The generalizability of our findings may be limited by the fact that the vast majority of the study population was of Caucasian ethnicity, and that the study focused on mainly female public sector employees in a country with high social welfare. A further limitation is the use of self-reported data on job strain and insomnia symptoms, which may cause concern regarding common method bias, that is, those who score high on a risk factor measure also tend to score high on the outcome measure. This type of bias was, however, less of a concern in a study that examined changes in job strain and sleep within the same individual.

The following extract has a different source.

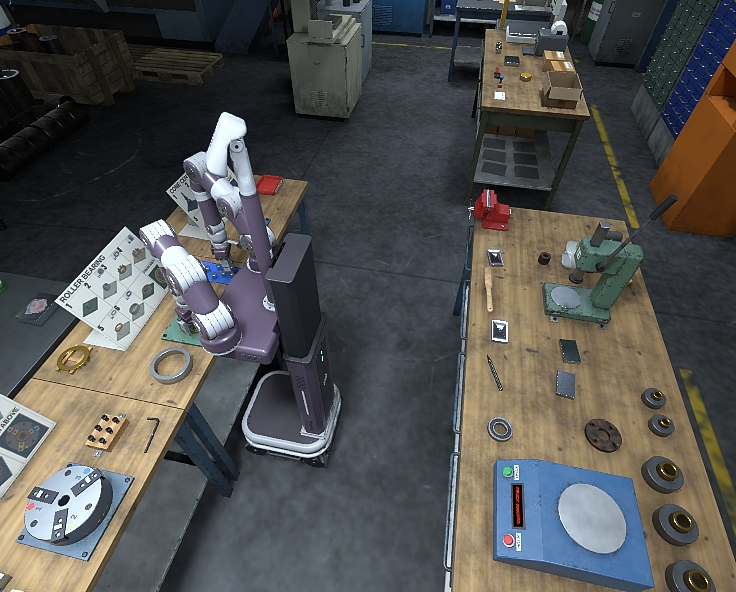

Self-reported insomnia symptoms are not a specific measure of clinical insomnia, but are commonly used in epidemiological studies.12,20,21,37 We used a summary outcome of any insomnia symptoms, and to confirm the appropriateness of this approach, we conducted similar analyses for individual insomnia symptoms. The results were consistent with those presented. Although the temporal order of the exposure and the outcome were predefined by the study design, the time lag between the study waves was fixed at 4 years. Thus, it is possible that the changes in insomnia symptoms over such a long period of time after the onset/disappearance of job strain were affected by other unmeasured factors that occurred between the study waves.
CONCLUSIONS AND IMPLICATIONS
Our results are consistent with the hypothesis that job strain may affect sleep and that the disappearance of job strain may reduce insomnia symptoms among those with sleeping problems. These findings have important implications for interventions and the prevention of insomnia specifically within the workplace. Job strain is modifiable through interventions involving increased employee participation, training at different levels of the organizational hierarchy, and job redesign.2,39 As work stress has been associated with poor sleep,11 and there is evidence to suggest that such interventions may reduce stress levels among employees,40,41 the alleviation of insomnia symptoms also seems plausible, a hypothesis supported by the present analysis, which mimicked a non-randomized trial design. However, further intervention studies are needed to examine this directly and to determine the extent to which the reduction of job strain might also affect the consequences of disturbed sleep, such as sickness absenteeism, work disability, and occupational accidents.42
SUPPLEMENTARY MATERIAL
Supplementary Material is available at SLEEP online.
FUNDING
The study was supported by the Academy of Finland (projects 287488 and 294096 to TL; 286294 and 294154 to SS; 267727 to JV; 258598 and 292824 to MV) and the participating organizations. SS is supported by the Ministry of Education and Culture. NHR is supported by the Danish Working Environment Foundation. MK is supported by Nordforsk, the Nordic Programme on Health and Welfare, the UK Medical Research Council (K013351) and the Economic and Social Research Council.
DISCLOSURE STATEMENT
No off-label or investigational use. All authors disclose no conflict of interest. Not a clinical trial.